この作品(1554)はピカレスク(悪者)小説の走りで、作者不詳とされています。もっとも最近の有力説は、トレド生まれの歴史家・詩人・劇作家、セバスティアン・デ・オロスコ(1510-1579)の作であろうとのことです。16世紀前半のスペイン社会を辛辣に風刺しており、偽善に満ちたこの社会で生き残るためには自己保存本能に従い、ピカロ(悪者)として逞しく生きるしかないという、その姿を描写しています。彼が仕えた主人8人のうち5人がカトリック教会関係者であることもあり、この作品はカトリックの批判書として宗教裁判所によって長らく発禁とされ、19世紀に入ってようやく解禁されました。
この作品は、主人公ラサリーリョの出生から成人して結婚するまでの自叙伝のような、一人称で誰かに対してしたためられた書簡の形式をとっています。長短あわせ7章から成る、ヒーローを裏返しにしたアンチヒーローの物語です。ラサロという名は新約聖書(ルカ伝とヨハネ伝)に登場する人物から取られたようです。
物語はサラマンカ市を流れるトルメス川べりに住む貧しい家庭の子ラサリーリョの紹介から始まります。父親は粉屋兼盗人。父親が死ぬと、母親は黒人男性と同棲し、弟を出産。ラサロは母親から盲人の手引き小僧をして生活費を稼ぐようにと家を出され、そこから彼の冒険が始まります。盲の主人はこの上なく貪欲で、ほとんど食べ物を与えてくれません。食にありつき、生き延びるためには才覚を働かすほかない、と悟ります。たとえば、主人の飲んでいるワインを横からストローを突っ込んでかすめ取るなど。それでも気づかれて、こっぴどく罰せられ、盲人のもとを去ります。
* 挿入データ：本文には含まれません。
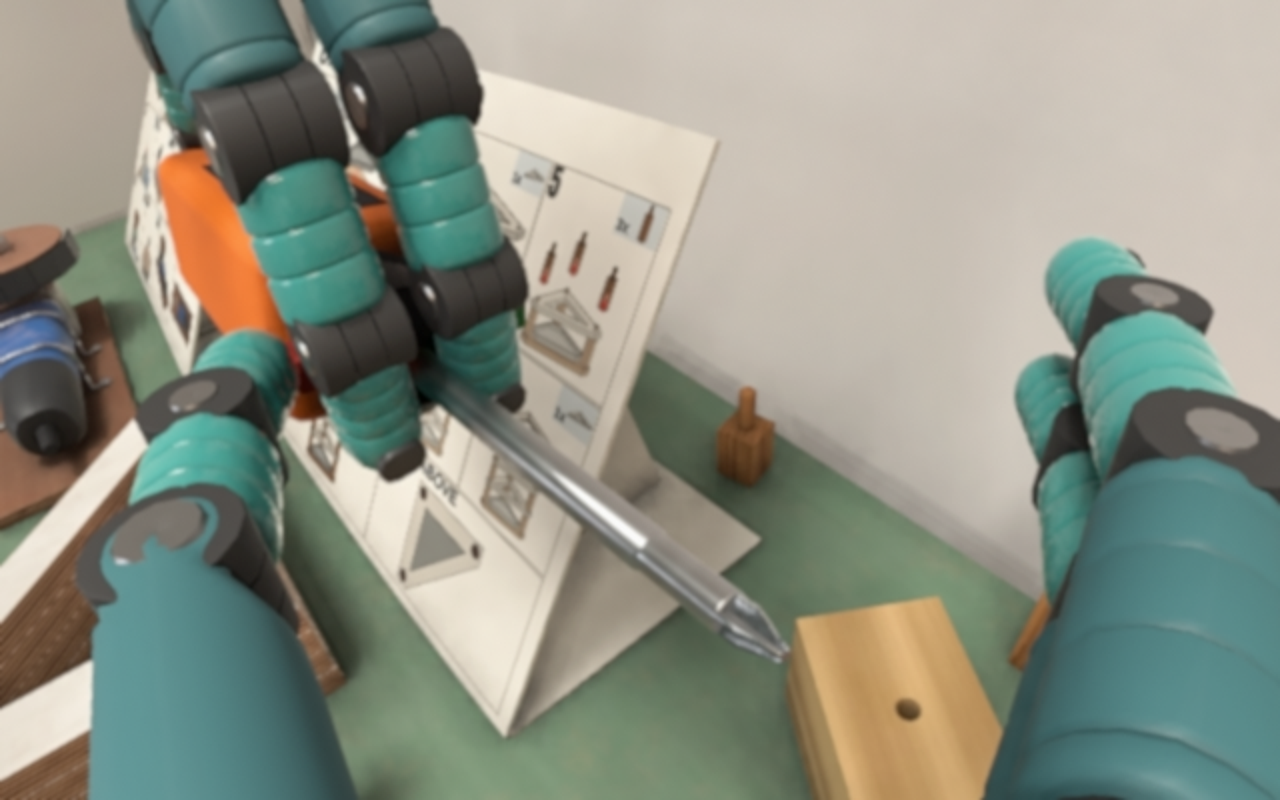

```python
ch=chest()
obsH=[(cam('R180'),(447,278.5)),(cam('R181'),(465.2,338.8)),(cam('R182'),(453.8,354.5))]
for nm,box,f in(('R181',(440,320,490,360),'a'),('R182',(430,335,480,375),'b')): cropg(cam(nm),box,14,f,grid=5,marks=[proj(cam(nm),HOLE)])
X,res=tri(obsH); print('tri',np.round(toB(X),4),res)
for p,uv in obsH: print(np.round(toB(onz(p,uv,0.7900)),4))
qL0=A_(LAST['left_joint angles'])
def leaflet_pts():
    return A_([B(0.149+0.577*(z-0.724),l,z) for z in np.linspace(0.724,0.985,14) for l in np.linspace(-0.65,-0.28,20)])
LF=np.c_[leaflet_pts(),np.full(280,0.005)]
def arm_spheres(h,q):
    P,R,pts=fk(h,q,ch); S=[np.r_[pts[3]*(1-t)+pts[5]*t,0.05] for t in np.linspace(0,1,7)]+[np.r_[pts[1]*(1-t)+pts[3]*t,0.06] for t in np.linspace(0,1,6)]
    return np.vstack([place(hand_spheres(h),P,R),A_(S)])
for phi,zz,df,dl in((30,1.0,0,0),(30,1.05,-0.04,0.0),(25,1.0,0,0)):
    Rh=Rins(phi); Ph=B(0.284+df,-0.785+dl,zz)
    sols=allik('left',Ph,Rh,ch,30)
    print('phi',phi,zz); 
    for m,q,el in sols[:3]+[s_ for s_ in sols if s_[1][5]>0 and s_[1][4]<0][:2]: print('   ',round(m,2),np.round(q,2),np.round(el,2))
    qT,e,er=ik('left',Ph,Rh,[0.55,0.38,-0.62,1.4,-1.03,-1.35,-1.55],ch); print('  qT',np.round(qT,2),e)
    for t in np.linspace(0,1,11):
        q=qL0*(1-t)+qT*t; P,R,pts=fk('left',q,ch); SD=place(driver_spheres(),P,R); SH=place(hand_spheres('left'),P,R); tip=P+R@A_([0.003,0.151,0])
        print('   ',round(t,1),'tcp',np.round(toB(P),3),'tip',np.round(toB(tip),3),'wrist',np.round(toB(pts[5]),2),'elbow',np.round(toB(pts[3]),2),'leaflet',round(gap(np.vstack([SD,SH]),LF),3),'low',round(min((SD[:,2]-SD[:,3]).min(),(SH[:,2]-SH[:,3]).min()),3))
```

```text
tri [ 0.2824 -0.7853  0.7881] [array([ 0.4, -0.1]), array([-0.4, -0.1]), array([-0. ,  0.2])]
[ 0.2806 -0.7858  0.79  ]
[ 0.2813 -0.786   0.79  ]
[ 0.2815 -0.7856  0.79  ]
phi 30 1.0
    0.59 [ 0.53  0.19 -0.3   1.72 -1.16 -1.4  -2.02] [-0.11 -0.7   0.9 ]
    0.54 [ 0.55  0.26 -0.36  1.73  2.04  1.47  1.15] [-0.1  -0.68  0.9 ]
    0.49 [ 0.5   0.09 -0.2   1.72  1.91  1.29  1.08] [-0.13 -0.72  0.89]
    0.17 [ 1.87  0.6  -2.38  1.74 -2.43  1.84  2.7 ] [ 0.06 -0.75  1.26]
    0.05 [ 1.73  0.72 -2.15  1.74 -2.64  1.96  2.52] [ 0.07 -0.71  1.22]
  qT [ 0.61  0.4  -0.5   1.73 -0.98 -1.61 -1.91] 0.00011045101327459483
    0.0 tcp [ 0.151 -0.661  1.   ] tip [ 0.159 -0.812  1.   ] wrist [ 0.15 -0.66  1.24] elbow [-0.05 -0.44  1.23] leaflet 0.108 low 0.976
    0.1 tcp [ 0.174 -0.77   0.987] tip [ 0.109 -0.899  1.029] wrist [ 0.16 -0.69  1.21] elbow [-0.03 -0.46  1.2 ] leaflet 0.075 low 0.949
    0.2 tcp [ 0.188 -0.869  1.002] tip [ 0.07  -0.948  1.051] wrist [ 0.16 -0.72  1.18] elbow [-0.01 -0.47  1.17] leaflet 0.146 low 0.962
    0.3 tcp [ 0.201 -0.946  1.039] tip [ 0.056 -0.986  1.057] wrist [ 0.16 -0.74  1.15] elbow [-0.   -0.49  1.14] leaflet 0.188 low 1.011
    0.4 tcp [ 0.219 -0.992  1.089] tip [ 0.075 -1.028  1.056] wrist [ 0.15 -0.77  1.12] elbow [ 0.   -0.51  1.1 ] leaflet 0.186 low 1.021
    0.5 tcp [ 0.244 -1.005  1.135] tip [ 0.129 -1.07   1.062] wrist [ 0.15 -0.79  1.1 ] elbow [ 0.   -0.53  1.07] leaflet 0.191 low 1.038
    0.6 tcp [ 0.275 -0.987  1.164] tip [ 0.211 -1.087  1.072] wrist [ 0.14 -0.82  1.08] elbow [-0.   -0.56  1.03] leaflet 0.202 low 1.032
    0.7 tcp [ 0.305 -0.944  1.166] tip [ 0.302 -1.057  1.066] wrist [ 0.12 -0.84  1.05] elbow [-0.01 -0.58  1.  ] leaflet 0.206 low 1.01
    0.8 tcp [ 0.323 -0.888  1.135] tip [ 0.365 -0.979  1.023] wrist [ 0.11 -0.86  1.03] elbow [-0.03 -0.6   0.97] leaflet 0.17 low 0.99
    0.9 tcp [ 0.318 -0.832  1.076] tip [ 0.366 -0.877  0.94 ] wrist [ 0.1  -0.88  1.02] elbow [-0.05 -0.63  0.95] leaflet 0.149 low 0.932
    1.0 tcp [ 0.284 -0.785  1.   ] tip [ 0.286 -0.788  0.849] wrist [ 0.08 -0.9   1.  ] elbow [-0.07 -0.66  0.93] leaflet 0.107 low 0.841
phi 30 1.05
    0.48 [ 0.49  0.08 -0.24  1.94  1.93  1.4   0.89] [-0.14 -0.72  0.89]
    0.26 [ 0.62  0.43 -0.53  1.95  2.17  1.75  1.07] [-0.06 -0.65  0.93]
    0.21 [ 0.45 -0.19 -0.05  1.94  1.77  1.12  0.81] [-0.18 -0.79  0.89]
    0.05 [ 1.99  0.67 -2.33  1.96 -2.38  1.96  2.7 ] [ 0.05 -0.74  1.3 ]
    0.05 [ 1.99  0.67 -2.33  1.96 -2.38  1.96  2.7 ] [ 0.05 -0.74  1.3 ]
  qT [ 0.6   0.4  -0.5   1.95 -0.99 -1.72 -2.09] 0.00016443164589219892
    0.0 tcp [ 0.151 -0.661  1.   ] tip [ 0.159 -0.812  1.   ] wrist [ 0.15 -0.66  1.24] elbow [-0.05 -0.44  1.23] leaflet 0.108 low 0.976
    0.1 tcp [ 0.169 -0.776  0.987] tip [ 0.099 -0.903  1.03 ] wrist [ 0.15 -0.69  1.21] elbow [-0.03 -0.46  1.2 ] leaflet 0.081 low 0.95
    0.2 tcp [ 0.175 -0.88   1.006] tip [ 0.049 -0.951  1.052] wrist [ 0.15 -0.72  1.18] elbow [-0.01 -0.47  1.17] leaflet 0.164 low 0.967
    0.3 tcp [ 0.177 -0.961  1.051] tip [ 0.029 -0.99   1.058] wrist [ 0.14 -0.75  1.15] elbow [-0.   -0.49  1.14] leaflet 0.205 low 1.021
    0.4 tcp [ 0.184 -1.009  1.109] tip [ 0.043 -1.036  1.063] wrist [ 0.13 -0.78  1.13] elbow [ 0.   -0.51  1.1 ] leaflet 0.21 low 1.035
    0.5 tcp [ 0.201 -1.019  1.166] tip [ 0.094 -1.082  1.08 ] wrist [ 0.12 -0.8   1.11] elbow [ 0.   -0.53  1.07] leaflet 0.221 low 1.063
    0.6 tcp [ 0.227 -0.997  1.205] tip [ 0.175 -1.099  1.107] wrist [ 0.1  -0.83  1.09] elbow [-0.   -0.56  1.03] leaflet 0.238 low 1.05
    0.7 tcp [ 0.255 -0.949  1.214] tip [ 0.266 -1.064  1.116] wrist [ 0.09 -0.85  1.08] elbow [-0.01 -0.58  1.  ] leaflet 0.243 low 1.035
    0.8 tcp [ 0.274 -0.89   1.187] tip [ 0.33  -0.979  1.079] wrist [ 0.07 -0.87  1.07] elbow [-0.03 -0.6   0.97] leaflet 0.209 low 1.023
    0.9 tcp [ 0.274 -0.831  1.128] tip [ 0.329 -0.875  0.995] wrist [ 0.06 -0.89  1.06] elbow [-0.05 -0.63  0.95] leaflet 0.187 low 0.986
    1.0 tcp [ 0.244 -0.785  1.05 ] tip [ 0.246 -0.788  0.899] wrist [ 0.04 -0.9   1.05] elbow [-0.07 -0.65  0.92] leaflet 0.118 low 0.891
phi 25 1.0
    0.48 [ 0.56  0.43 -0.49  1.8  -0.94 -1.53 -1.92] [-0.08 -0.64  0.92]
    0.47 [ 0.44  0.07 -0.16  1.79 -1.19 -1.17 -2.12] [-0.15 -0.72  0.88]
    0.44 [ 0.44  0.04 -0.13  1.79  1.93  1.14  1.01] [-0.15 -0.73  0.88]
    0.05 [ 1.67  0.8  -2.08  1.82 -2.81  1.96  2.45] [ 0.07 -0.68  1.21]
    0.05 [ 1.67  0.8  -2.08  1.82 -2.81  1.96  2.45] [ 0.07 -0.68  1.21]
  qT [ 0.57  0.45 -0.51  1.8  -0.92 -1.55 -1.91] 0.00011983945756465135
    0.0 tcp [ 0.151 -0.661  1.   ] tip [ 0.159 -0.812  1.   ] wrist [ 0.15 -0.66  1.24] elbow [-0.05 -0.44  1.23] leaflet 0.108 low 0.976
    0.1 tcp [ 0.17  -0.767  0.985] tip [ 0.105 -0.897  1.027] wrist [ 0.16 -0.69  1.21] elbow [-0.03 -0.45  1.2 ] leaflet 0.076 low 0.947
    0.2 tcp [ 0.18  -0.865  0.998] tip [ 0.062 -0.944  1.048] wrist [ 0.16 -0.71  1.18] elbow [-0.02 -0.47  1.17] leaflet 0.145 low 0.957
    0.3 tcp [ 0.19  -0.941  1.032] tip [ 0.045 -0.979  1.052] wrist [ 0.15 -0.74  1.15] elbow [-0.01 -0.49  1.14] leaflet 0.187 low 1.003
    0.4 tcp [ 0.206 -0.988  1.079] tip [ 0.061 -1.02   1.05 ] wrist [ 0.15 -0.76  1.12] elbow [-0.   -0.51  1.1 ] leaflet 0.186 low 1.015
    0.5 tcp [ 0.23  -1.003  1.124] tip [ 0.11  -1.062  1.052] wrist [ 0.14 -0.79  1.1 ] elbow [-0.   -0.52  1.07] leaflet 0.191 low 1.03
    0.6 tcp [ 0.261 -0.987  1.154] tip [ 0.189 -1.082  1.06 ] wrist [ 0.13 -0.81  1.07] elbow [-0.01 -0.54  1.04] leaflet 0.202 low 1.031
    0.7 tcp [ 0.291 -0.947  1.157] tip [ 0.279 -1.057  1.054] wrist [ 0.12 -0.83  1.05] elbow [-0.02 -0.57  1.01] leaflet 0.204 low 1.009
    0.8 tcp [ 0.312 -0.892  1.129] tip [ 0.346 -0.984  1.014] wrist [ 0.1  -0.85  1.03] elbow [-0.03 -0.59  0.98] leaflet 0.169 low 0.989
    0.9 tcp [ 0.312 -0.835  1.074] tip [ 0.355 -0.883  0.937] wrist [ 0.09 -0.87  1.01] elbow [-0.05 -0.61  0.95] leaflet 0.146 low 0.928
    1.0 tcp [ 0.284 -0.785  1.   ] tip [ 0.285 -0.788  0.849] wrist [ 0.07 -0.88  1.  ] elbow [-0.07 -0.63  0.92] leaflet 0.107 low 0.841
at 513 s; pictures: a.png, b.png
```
二人目の主人はカトリックの司祭。ミサの手伝いに雇われたものの、司祭は欲深い大ケチで、食べ物にありつけるのは葬儀のある日のみ。腹を空かしたラサリーリョはパンを盗み食いしようと、主人との知恵比べでいろいろ工夫しますが、とうとう見つかってしまい、追い出されます。
その後トレドに移り、元郷士という人物に仕えます。こんどこそ金持ちかと思いきや、威厳と対面のみを重んじる文無しで、二三日なにも食べていなくても、人に会うと爪楊枝を使い、武士は食わねど高楊枝、を地で行く輩。ですがラサロは彼に好意を寄せ、死んでも物乞いはしないという彼のために物乞いに励む。しかしある日、主人はトレドを去ってどこかへ行ってしまいます。
四人目の主人はメルセス会の修道士。街を出歩くのが何より好きで、ほとんど修道院に籠ってはいません。散歩したり、足を使って、新しい場所を発見するのが大好きです。ラサリーリョにも靴を用意してくれましたが、それはまたたく間に擦り減り、1週間と持ちません。彼自身も歩き疲れ、どうしようもなく辞めてしまいます。
次の主人は教皇教書を配りながら、教会への寄付を頼んで歩く教会職員。というのは表向きで、実は教皇教書を売って儲けようという詐欺者。ラサリーリョはそのさくら役を演じることとなりますが、主人と馬が合わず、辞めてしまいます。
その次にラサリーリョが仕えたのはインチキ絵師。しかしこれも長くは続かず、新たに教会の司祭に仕えはじめます。司祭は彼にロバと水瓶をあてがい、街で水を売らせます。ラサリーリョが初めて得た、収入のある仕事らしい仕事で、毎土曜日に主人から口銭を受け取ります。彼はこの仕事を4年間勤め、お金を貯め、衣類や初めての剣を購入します。その後いろいろ十分に学んだと思った頃合いを見計らい、司祭のもとを去ります。
そして最終章。われらの主人公ラサロはトレド市のお触れ役の職を得ます。贅沢はできないものの、それほど惨めでもない生活を送れる仕事です。司祭長は女性使用人のひとりをラサロと結婚させます。司祭長と彼女の間には親しい男女関係があったとの噂もありましたが、ラサロは意に介さず、彼女と結婚します。そして遂に安定した、幸せな生活を送ることとなります。
なにしろこれは古い作品で、vives は biues、iba は yua 等と表記されているため、なかなかスラスラとは読めません。しかし、場面の力強い写実、鋭く簡潔な筆致、冷徹ではげしい風刺、そして厳しい素朴な文体などは実に魅力的で、古くから読み継がれ、愛されてきました。